Our continued conversations series highlights the experts behind our content. Meet the presenters, contributors, and guest editors who make a difference in their fields and inspire our learners to do the same.
Kim Cavitt, AuD, is the owner of Audiology Resources, which provides comprehensive operational, compliance, and reimbursement consulting services and products to hearing healthcare clinics, providers, organizations, buying groups, and manufacturers. Throughout her career, Cavitt has been actively involved in these issues and has written numerous articles, provided training, and given presentations at both the state and national levels on these topics.
Prior to her consulting business, she served as a clinical audiologist at The Ohio State University and Northwestern University and also spent two years as the director of professional relations at HearPO, now Amplifon Hearing Services.

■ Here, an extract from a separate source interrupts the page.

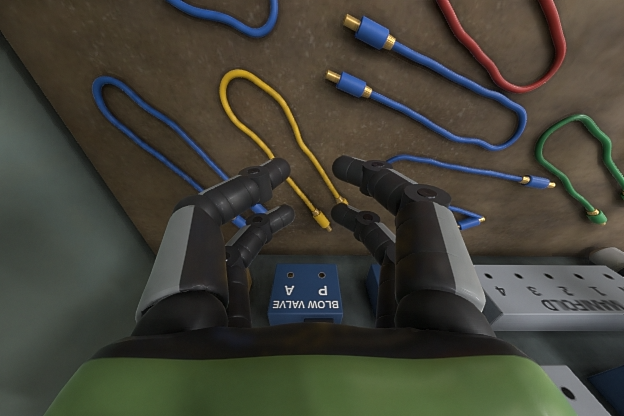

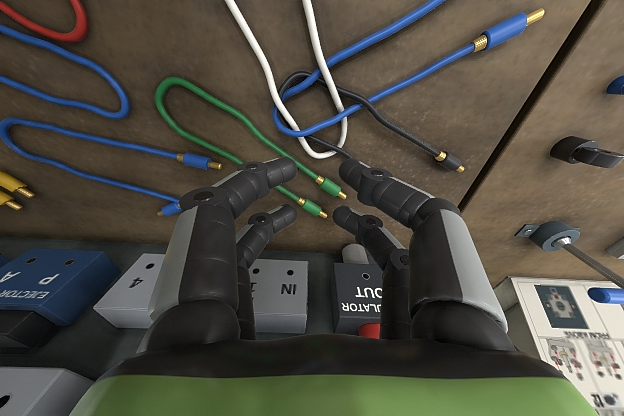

Cavitt is a past president of the Academy of Doctors of Audiology (ADA) and chair of the State of Illinois Speech Pathology and Audiology Licensure Board. She is an ADA representative and founding member of the Audiology Quality Consortium and serves on committees through ADA, the American Academy of Audiology (AAA), and the American Speech-Language-Hearing Association (ASHA).
Cavitt is also an adjunct lecturer at Northwestern University and a senior contributor to AudiologyOnline and Audiology Practices.
Why did you pursue the field of audiology?
I entered college thinking I wanted to work in healthcare somewhere. As a child, I had a lisp and therefore a lot of speech therapy, and I also had tubes in my ears, so I had exposure to communication sciences and disorders and audiology already. I became a communication sciences and disorders major, and when I had my first audiology class, I was hooked. I liked that the diagnostics and treatments are very concrete, and I appreciated the variety of patients I could encounter and serve as an audiologist. The audiology profession can really impact someone’s quality of life in a variety of ways.
Your career led you to the business side of the profession. What drew you to this area of the field?
While in graduate school at Indiana University, I did a 10-week internship at Ohio State in their audiology clinic, and they hired me after graduation. The practice had been losing money, and they gave me a project to try and figure out why. In addition to seeing patients, I was given the time, training, and mentoring needed to delve into the issue and determine how the practice can make money. This experience provided me a great foundational background in how an audiologist can have an evidence-based practice and do everything to care for their patients’ best interests and make a living while doing it.
"The audiology profession can impact someone’s quality of life in a variety of ways."
What led you to start Audiology Resources, and what does your consulting practice offer audiologists?
I want to teach people all that I’ve learned and help them fit it in to their practice. I focus on the practitioner, from single provider audiology practices to large academic projects. We look at the entire process, from the time a patient schedules an appointment to the time an audiologist gets paid. I help the practitioner determine everything that has to happen in that continuum to provide quality care, to do it compliantly, to do it productively, and to make a profit.
What makes you so dedicated to the audiology profession?
Many people in the profession have given me a lot, so I want to pay that forward to the next generation of audiologists. Also, I care about patients having access to communication and want people to hear more and fall less.
"AudiologyOnline gives professionals the tools they need to be successful in a way that’s very affordable and accessible."
As a longtime presenter for AudiologyOnline, what value do you feel it brings to the profession?
The people behind AudiologyOnline are some of the most decent, wonderful, fair people I’ve ever worked with, who truly want to bring cutting-edge, evidence-based education to the masses. AudiologyOnline gives professionals the tools they need to be successful in a way that’s very affordable and accessible. Webinars aren't for everyone, but they can provide a great medium for people to learn. There are some people who would never have access to the information and the evidence if it weren’t for AudiologyOnline.
What advice do you have for professionals in the field?
People need to engage in the profession and not sit on the sidelines, and everyone needs to give a little bit toward the greater good of the profession.